Wii Fit does provide a virtual trainer, who will take you through the more serious yoga and muscle workouts and act as a mirror image while you try them for yourself. They'll also tell you which exercise tone which parts of your body, and upon finishing one will advise you to attempt another that's complimentary. For example, Finished the Warrior yoga pose? How about Lunge muscle workout too? So in that sense, Wii Fit is really beneficial.
Once again a strength becomes an Achilles' Heel as there's no training regimen. It's open ended, with no handholding. You have to set your own goals, Wii Fit won't design a plan for you, advising which workouts to do within a given timescale, which in all fairness is something a Personal Trainer would offer.
So to that end, Wii Fit should be regarded more as a compliment to regular exercise, or a launchpad to it, rather than a full replacement. Wii Fit favours the casual player; the
Yoga-friendly Mum; the under active office worker with a few hours to kill on evenings; the Redknap family from the ads. If that's you, then Wii Fit will be great value.

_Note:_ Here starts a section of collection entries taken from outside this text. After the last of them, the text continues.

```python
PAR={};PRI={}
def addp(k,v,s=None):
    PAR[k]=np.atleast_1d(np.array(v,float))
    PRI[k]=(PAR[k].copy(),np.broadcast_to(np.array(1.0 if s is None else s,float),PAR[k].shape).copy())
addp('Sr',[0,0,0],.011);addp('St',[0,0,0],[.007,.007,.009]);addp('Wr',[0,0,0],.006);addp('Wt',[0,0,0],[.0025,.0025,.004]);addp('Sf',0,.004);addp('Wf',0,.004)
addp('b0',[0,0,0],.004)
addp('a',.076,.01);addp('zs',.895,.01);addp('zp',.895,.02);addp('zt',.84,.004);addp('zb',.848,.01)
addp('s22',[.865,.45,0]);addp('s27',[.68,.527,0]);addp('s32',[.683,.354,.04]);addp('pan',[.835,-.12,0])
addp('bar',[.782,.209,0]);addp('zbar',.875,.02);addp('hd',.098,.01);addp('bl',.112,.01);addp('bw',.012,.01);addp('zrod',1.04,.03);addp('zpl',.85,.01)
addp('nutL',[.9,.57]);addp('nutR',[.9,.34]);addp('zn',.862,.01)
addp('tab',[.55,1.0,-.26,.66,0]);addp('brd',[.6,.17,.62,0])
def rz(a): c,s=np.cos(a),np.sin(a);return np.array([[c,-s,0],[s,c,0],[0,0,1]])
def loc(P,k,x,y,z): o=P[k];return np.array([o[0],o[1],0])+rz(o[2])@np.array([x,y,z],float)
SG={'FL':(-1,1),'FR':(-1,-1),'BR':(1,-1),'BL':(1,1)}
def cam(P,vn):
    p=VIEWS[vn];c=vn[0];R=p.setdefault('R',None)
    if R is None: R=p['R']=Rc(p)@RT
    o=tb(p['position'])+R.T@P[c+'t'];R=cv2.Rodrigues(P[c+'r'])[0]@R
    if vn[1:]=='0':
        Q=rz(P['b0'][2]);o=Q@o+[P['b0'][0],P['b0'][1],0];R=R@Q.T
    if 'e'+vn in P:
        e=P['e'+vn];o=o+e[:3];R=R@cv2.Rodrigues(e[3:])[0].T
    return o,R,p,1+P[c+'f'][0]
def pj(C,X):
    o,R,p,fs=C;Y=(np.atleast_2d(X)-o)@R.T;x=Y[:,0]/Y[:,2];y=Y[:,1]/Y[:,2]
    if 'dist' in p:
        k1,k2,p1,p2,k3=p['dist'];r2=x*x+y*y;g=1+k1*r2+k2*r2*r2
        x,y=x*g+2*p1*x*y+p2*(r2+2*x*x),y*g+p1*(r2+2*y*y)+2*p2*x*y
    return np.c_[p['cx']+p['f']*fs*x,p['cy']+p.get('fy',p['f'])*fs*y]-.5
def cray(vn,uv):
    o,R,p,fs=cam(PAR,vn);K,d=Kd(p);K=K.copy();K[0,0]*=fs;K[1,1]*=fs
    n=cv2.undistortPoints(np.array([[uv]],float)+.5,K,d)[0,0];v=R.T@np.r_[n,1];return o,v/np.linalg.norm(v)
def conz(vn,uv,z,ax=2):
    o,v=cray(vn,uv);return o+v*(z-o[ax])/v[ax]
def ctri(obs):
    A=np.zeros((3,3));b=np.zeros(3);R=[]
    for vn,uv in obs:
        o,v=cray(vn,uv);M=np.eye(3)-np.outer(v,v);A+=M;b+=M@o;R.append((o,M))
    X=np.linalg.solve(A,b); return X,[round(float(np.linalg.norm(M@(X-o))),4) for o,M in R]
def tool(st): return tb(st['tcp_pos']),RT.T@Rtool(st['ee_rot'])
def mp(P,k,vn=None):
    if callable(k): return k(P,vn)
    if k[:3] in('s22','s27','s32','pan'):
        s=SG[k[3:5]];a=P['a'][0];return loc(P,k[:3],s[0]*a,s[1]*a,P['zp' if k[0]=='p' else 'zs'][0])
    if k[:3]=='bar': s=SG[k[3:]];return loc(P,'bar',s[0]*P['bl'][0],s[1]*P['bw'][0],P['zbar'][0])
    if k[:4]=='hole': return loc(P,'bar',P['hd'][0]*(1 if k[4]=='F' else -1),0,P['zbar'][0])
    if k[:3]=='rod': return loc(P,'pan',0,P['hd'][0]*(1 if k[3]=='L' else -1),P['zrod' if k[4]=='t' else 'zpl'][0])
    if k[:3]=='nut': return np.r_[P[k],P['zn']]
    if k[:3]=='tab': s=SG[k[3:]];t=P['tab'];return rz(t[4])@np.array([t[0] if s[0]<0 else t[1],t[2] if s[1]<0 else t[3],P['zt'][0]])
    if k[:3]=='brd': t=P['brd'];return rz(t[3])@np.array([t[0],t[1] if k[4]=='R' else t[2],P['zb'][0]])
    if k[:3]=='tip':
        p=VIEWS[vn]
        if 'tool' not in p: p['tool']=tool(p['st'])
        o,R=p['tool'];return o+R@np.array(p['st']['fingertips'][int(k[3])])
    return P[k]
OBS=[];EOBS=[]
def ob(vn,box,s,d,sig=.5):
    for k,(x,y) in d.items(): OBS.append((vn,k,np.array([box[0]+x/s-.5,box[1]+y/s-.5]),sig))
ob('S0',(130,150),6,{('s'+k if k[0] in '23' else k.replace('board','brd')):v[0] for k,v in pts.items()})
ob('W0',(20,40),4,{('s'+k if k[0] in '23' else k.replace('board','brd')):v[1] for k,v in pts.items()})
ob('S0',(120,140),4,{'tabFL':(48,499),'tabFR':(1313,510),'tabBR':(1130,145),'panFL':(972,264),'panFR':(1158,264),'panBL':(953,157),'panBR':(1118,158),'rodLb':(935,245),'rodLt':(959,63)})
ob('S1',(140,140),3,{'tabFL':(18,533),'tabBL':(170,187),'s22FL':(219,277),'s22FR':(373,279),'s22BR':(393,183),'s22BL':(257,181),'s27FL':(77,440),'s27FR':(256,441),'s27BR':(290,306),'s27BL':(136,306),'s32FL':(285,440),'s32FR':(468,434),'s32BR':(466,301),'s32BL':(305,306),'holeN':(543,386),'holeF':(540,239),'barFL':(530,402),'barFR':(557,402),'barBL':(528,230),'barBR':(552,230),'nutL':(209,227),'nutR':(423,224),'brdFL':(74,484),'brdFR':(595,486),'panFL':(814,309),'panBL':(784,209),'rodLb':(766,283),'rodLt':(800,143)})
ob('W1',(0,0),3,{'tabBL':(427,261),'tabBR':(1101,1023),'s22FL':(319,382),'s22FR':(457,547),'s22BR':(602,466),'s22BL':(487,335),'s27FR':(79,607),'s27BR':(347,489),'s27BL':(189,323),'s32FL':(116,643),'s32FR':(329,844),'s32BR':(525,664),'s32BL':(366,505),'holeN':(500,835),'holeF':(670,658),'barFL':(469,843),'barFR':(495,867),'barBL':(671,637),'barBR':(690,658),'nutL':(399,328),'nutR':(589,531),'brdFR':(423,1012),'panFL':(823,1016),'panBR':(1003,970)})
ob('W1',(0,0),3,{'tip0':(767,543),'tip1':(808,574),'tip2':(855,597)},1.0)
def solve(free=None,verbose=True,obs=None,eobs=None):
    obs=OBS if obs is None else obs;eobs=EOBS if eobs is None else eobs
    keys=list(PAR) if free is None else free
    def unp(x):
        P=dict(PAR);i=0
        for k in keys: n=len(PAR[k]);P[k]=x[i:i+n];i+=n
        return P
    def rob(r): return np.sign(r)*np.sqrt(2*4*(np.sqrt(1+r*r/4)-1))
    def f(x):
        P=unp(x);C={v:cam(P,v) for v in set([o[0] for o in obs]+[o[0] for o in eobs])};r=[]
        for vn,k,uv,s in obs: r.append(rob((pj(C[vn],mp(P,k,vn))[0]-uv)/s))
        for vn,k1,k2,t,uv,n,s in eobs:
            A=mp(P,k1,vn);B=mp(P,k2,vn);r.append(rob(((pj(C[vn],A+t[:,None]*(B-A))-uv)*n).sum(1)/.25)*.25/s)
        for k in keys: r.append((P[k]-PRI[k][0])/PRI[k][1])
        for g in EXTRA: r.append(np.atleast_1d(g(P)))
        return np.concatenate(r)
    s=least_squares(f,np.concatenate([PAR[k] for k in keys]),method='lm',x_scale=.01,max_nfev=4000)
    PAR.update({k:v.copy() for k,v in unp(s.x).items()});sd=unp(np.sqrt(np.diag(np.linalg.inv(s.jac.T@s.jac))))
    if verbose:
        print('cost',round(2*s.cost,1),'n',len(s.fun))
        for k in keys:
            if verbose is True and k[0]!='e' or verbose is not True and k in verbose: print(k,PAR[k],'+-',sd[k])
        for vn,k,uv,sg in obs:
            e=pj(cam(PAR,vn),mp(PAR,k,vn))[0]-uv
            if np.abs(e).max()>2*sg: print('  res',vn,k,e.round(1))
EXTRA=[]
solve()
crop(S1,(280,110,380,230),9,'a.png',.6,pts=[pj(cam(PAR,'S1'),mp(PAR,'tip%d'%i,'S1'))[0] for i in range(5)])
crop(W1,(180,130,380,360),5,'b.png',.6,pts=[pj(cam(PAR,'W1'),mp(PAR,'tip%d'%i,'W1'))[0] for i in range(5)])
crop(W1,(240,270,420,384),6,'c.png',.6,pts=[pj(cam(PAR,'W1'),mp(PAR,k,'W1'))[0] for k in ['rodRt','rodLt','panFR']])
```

It is great fun, very inventive and when played together it's the ultimate take-turns novelty party game; guaranteed to get laughs whilst someone gyrates madly playing hula hoop, or falls flat on their face doing press-ups. Jogging doesn't even use the board; you run with the Wii-mote in your pocket, and can be done with a friend. And succeeding at exercises not only gives harder versions of them, but gives you time in the Fitpiggy - Wii Fit's piggy bank which unlocks new mini-games the more you play. So you get a pleasing sense of progress and achievement.
Wii Fit has truly stamped its mark on the gaming world since its release and the balance board has become a much used peripheral within many recent releases ? as concepts go Nintendo has not only spotted the gap in the market and executed a stylish clean white design and easy to use fitness device, that not only enables you to use more of your body to be part of an incredibly immersive gaming experience but a wonderful tool to assist you in keeping fit, albeit not a total replacement for a out of living room fitness regime.